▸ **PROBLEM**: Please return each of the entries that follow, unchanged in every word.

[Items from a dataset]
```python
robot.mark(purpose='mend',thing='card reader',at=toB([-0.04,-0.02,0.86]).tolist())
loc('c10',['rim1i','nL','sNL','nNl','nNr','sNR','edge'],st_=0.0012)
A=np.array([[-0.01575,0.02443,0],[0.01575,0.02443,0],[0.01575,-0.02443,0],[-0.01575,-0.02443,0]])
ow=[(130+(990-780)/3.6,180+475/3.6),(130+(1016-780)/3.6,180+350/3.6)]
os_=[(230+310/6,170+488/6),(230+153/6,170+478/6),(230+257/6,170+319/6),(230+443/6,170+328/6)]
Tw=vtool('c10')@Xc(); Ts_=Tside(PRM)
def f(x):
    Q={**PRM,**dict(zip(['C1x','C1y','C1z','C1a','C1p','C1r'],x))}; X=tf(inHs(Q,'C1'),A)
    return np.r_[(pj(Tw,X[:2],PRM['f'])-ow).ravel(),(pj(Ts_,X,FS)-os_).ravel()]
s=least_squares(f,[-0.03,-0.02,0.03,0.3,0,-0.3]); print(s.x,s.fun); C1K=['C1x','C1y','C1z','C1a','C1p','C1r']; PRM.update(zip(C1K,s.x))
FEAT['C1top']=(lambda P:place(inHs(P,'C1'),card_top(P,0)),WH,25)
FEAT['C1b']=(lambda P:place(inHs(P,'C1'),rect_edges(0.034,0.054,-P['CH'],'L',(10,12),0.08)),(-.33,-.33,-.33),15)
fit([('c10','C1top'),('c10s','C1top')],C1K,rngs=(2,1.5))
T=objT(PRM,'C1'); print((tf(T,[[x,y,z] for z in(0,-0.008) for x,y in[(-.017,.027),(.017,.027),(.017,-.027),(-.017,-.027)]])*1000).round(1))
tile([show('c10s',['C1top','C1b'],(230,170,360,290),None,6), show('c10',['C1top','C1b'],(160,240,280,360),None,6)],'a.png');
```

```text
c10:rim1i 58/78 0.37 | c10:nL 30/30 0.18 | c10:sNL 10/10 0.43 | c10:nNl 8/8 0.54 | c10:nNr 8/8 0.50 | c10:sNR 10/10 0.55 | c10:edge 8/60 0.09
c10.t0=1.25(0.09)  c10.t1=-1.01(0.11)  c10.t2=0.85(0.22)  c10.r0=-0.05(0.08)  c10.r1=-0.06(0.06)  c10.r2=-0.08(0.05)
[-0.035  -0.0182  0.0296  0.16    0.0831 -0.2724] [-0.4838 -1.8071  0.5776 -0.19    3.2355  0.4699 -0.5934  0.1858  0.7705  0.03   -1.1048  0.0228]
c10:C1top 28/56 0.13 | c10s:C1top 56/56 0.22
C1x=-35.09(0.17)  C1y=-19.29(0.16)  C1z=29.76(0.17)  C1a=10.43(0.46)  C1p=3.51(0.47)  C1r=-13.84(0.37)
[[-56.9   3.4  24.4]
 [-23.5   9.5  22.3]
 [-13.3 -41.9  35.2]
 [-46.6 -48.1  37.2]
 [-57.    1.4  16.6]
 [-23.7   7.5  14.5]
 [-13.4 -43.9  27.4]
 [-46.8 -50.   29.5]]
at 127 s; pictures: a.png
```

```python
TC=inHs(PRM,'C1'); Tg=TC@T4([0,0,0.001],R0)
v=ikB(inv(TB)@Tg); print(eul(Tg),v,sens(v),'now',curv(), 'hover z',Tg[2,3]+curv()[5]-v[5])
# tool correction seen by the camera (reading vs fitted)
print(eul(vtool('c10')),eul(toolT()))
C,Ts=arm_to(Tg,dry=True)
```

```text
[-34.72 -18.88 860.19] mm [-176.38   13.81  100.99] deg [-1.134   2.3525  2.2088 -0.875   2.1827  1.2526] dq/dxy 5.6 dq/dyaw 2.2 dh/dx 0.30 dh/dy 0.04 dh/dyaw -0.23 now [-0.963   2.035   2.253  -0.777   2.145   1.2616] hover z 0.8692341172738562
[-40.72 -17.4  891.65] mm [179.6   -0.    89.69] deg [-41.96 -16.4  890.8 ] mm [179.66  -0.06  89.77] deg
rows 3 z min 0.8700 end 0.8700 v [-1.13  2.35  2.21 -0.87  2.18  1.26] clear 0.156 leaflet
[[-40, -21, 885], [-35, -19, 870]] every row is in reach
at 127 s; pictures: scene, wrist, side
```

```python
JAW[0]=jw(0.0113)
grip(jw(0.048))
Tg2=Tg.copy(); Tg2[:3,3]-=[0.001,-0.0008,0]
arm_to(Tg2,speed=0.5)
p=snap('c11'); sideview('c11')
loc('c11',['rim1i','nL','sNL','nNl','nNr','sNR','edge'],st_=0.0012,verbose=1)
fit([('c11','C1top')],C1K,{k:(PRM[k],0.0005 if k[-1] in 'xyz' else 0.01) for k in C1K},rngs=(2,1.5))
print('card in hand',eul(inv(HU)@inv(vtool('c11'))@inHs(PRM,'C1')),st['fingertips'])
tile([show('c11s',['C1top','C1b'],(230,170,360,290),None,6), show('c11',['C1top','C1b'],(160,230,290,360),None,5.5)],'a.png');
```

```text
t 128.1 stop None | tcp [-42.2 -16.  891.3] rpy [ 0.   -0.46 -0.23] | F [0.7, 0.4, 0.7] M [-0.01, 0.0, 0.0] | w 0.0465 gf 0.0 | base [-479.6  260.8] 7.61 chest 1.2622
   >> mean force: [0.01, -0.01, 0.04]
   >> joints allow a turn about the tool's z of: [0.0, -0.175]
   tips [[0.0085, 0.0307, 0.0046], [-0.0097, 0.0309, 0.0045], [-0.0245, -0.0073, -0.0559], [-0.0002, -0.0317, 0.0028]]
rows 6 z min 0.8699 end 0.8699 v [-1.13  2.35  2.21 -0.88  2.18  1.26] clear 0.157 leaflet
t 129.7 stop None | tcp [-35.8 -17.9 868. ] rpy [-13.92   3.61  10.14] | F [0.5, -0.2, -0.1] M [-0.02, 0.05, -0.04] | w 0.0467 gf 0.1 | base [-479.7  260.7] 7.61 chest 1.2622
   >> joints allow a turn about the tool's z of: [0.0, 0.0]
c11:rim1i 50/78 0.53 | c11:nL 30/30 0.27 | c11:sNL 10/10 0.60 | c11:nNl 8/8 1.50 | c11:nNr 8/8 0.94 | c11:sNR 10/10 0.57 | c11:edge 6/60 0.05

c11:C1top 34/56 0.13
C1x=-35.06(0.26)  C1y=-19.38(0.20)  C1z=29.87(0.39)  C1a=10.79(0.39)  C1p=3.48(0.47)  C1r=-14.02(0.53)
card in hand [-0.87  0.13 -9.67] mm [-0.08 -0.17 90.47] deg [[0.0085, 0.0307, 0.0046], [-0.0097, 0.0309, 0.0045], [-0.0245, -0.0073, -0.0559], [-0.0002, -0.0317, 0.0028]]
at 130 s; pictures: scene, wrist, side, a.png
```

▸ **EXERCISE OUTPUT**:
```python
robot.mark(purpose='mend',thing='card reader',at=toB([-0.04,-0.02,0.86]).tolist())
loc('c10',['rim1i','nL','sNL','nNl','nNr','sNR','edge'],st_=0.0012)
A=np.array([[-0.01575,0.02443,0],[0.01575,0.02443,0],[0.01575,-0.02443,0],[-0.01575,-0.02443,0]])
ow=[(130+(990-780)/3.6,180+475/3.6),(130+(1016-780)/3.6,180+350/3.6)]
os_=[(230+310/6,170+488/6),(230+153/6,170+478/6),(230+257/6,170+319/6),(230+443/6,170+328/6)]
Tw=vtool('c10')@Xc(); Ts_=Tside(PRM)
def f(x):
    Q={**PRM,**dict(zip(['C1x','C1y','C1z','C1a','C1p','C1r'],x))}; X=tf(inHs(Q,'C1'),A)
    return np.r_[(pj(Tw,X[:2],PRM['f'])-ow).ravel(),(pj(Ts_,X,FS)-os_).ravel()]
s=least_squares(f,[-0.03,-0.02,0.03,0.3,0,-0.3]); print(s.x,s.fun); C1K=['C1x','C1y','C1z','C1a','C1p','C1r']; PRM.update(zip(C1K,s.x))
FEAT['C1top']=(lambda P:place(inHs(P,'C1'),card_top(P,0)),WH,25)
FEAT['C1b']=(lambda P:place(inHs(P,'C1'),rect_edges(0.034,0.054,-P['CH'],'L',(10,12),0.08)),(-.33,-.33,-.33),15)
fit([('c10','C1top'),('c10s','C1top')],C1K,rngs=(2,1.5))
T=objT(PRM,'C1'); print((tf(T,[[x,y,z] for z in(0,-0.008) for x,y in[(-.017,.027),(.017,.027),(.017,-.027),(-.017,-.027)]])*1000).round(1))
tile([show('c10s',['C1top','C1b'],(230,170,360,290),None,6), show('c10',['C1top','C1b'],(160,240,280,360),None,6)],'a.png');
```

```text
c10:rim1i 58/78 0.37 | c10:nL 30/30 0.18 | c10:sNL 10/10 0.43 | c10:nNl 8/8 0.54 | c10:nNr 8/8 0.50 | c10:sNR 10/10 0.55 | c10:edge 8/60 0.09
c10.t0=1.25(0.09)  c10.t1=-1.01(0.11)  c10.t2=0.85(0.22)  c10.r0=-0.05(0.08)  c10.r1=-0.06(0.06)  c10.r2=-0.08(0.05)
[-0.035  -0.0182  0.0296  0.16    0.0831 -0.2724] [-0.4838 -1.8071  0.5776 -0.19    3.2355  0.4699 -0.5934  0.1858  0.7705  0.03   -1.1048  0.0228]
c10:C1top 28/56 0.13 | c10s:C1top 56/56 0.22
C1x=-35.09(0.17)  C1y=-19.29(0.16)  C1z=29.76(0.17)  C1a=10.43(0.46)  C1p=3.51(0.47)  C1r=-13.84(0.37)
[[-56.9   3.4  24.4]
 [-23.5   9.5  22.3]
 [-13.3 -41.9  35.2]
 [-46.6 -48.1  37.2]
 [-57.    1.4  16.6]
 [-23.7   7.5  14.5]
 [-13.4 -43.9  27.4]
 [-46.8 -50.   29.5]]
at 127 s; pictures: a.png
```

```python
TC=inHs(PRM,'C1'); Tg=TC@T4([0,0,0.001],R0)
v=ikB(inv(TB)@Tg); print(eul(Tg),v,sens(v),'now',curv(), 'hover z',Tg[2,3]+curv()[5]-v[5])
# tool correction seen by the camera (reading vs fitted)
print(eul(vtool('c10')),eul(toolT()))
C,Ts=arm_to(Tg,dry=True)
```

```text
[-34.72 -18.88 860.19] mm [-176.38   13.81  100.99] deg [-1.134   2.3525  2.2088 -0.875   2.1827  1.2526] dq/dxy 5.6 dq/dyaw 2.2 dh/dx 0.30 dh/dy 0.04 dh/dyaw -0.23 now [-0.963   2.035   2.253  -0.777   2.145   1.2616] hover z 0.8692341172738562
[-40.72 -17.4  891.65] mm [179.6   -0.    89.69] deg [-41.96 -16.4  890.8 ] mm [179.66  -0.06  89.77] deg
rows 3 z min 0.8700 end 0.8700 v [-1.13  2.35  2.21 -0.87  2.18  1.26] clear 0.156 leaflet
[[-40, -21, 885], [-35, -19, 870]] every row is in reach
at 127 s; pictures: scene, wrist, side
```

```python
JAW[0]=jw(0.0113)
grip(jw(0.048))
Tg2=Tg.copy(); Tg2[:3,3]-=[0.001,-0.0008,0]
arm_to(Tg2,speed=0.5)
p=snap('c11'); sideview('c11')
loc('c11',['rim1i','nL','sNL','nNl','nNr','sNR','edge'],st_=0.0012,verbose=1)
fit([('c11','C1top')],C1K,{k:(PRM[k],0.0005 if k[-1] in 'xyz' else 0.01) for k in C1K},rngs=(2,1.5))
print('card in hand',eul(inv(HU)@inv(vtool('c11'))@inHs(PRM,'C1')),st['fingertips'])
tile([show('c11s',['C1top','C1b'],(230,170,360,290),None,6), show('c11',['C1top','C1b'],(160,230,290,360),None,5.5)],'a.png');
```

```text
t 128.1 stop None | tcp [-42.2 -16.  891.3] rpy [ 0.   -0.46 -0.23] | F [0.7, 0.4, 0.7] M [-0.01, 0.0, 0.0] | w 0.0465 gf 0.0 | base [-479.6  260.8] 7.61 chest 1.2622
   >> mean force: [0.01, -0.01, 0.04]
   >> joints allow a turn about the tool's z of: [0.0, -0.175]
   tips [[0.0085, 0.0307, 0.0046], [-0.0097, 0.0309, 0.0045], [-0.0245, -0.0073, -0.0559], [-0.0002, -0.0317, 0.0028]]
rows 6 z min 0.8699 end 0.8699 v [-1.13  2.35  2.21 -0.88  2.18  1.26] clear 0.157 leaflet
t 129.7 stop None | tcp [-35.8 -17.9 868. ] rpy [-13.92   3.61  10.14] | F [0.5, -0.2, -0.1] M [-0.02, 0.05, -0.04] | w 0.0467 gf 0.1 | base [-479.7  260.7] 7.61 chest 1.2622
   >> joints allow a turn about the tool's z of: [0.0, 0.0]
c11:rim1i 50/78 0.53 | c11:nL 30/30 0.27 | c11:sNL 10/10 0.60 | c11:nNl 8/8 1.50 | c11:nNr 8/8 0.94 | c11:sNR 10/10 0.57 | c11:edge 6/60 0.05

c11:C1top 34/56 0.13
C1x=-35.06(0.26)  C1y=-19.38(0.20)  C1z=29.87(0.39)  C1a=10.79(0.39)  C1p=3.48(0.47)  C1r=-14.02(0.53)
card in hand [-0.87  0.13 -9.67] mm [-0.08 -0.17 90.47] deg [[0.0085, 0.0307, 0.0046], [-0.0097, 0.0309, 0.0045], [-0.0245, -0.0073, -0.0559], [-0.0002, -0.0317, 0.0028]]
at 130 s; pictures: scene, wrist, side, a.png
```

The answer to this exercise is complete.